Lo que toca a la etiqueta de los banquetes, como es la colocación de los comensales, varía según las circunstancias y, por ello, no están reñidas las opiniones de Plutarco y Lamprias en I 2; y lo mismó cabe decir del número de invitados (V 5) y de los «sombras», a los que no hay inconveniente en admitir, siempre que sean personas agradables y amigos íntimos tanto del anfitrión como de quien los invite (VII 6).

Nuestros sentimientos humanitarios nacidos del trato son los que nos mueven a compasión con los animales terrestres (IV 4), no así con los marinos, aunque no nos hayan hecho daño alguno (VIII 8); y es la utilidad que nos reportan algunas cosas, como la sal (V 10) o el fuego (VII 4), la que ha creado en nosotros el hábito de considerarlas divinas.

En otros terrenos, también, Plutarco se adhiere con fe a la doctrina platónica, como en la explicación que da al hecho de que nos atraigan las imitaciones teatrales43 en V 1, en total contraposición con las teorías epicúreas, y contra ellas, asimismo, defiende en III 6 la consumación del acto amoroso durante la noche. Los repartos de alimento o cualquier otra cosa han de basarse en el mérito particular y no en la pretendida igualdad democrática (II 10), y, finalmente, alma y cuerpo forman una unidad tan estrecha, que lo que afecta a uno de ellos hace lo propio con el otro (III 8 y V 7).

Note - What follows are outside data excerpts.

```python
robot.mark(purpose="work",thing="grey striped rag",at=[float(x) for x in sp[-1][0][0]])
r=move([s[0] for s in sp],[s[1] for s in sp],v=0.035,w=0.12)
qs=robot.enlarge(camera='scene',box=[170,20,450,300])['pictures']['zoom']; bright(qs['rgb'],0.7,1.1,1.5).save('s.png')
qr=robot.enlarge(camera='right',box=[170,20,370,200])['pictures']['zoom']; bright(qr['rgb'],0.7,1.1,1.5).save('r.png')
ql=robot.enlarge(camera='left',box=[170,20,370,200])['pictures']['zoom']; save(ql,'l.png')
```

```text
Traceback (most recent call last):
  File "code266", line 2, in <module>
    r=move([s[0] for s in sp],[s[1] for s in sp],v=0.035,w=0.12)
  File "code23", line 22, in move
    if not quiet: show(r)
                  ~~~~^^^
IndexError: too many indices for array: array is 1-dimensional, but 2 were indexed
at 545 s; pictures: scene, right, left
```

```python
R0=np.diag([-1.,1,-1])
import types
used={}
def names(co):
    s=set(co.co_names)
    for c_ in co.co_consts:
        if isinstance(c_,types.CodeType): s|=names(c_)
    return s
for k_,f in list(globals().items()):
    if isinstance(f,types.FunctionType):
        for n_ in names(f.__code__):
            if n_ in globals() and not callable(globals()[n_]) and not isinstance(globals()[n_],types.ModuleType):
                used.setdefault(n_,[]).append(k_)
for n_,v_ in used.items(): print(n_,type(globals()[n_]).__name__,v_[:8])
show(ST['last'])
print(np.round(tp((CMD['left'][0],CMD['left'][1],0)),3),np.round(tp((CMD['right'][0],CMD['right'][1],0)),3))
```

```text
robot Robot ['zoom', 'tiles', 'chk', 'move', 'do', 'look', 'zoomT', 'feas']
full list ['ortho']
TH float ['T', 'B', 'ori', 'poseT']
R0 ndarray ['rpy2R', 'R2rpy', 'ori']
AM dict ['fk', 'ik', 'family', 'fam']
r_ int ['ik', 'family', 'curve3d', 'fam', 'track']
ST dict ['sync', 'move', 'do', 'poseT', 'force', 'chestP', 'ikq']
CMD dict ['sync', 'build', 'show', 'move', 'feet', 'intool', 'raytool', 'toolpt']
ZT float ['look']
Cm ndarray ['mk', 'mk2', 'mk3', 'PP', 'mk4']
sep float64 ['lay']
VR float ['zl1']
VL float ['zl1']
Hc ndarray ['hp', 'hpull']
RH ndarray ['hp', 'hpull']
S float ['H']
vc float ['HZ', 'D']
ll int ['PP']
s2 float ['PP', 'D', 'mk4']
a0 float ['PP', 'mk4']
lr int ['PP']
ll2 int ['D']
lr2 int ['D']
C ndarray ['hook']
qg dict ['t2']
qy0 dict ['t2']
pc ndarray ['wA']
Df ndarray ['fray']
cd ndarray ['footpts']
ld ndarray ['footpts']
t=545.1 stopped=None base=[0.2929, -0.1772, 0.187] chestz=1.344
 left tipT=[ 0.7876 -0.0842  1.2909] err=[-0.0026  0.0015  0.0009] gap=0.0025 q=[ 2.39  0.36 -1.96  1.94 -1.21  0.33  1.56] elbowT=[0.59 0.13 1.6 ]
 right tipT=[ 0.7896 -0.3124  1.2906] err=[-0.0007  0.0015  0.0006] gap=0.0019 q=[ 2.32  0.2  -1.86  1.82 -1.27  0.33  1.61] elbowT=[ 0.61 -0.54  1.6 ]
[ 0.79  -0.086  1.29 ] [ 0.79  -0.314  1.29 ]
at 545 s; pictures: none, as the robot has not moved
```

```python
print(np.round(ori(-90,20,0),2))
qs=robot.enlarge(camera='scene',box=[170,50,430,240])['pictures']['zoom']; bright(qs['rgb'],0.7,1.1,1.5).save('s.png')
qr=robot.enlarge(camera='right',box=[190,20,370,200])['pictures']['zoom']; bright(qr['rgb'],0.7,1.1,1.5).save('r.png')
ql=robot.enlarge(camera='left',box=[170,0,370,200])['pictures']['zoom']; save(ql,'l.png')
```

En resumidas cuentas, si se observan con detenimiento las teorías expuestas, se notará que ellas, a pesar de las incongruencias propias de un sistema apriorístico y deductivo, forman un cuerpo homogéneo y coherente, cuya finalidad es explicar, siguiendo siempre el principio teleologico, cualquier faceta del saber humano, frente al saber vulgar, incapaz de distinguir causa real de causa concomitante, y frente a las teorías empíricas, que incurren en un defecto parecido, y, dentro de las últimas, sobre todo, contra la escuela epicúrea, que con sus impertinentes átomos había llegado nada menos que a la negación de la teleología en la Naturaleza y del alma en el hombre.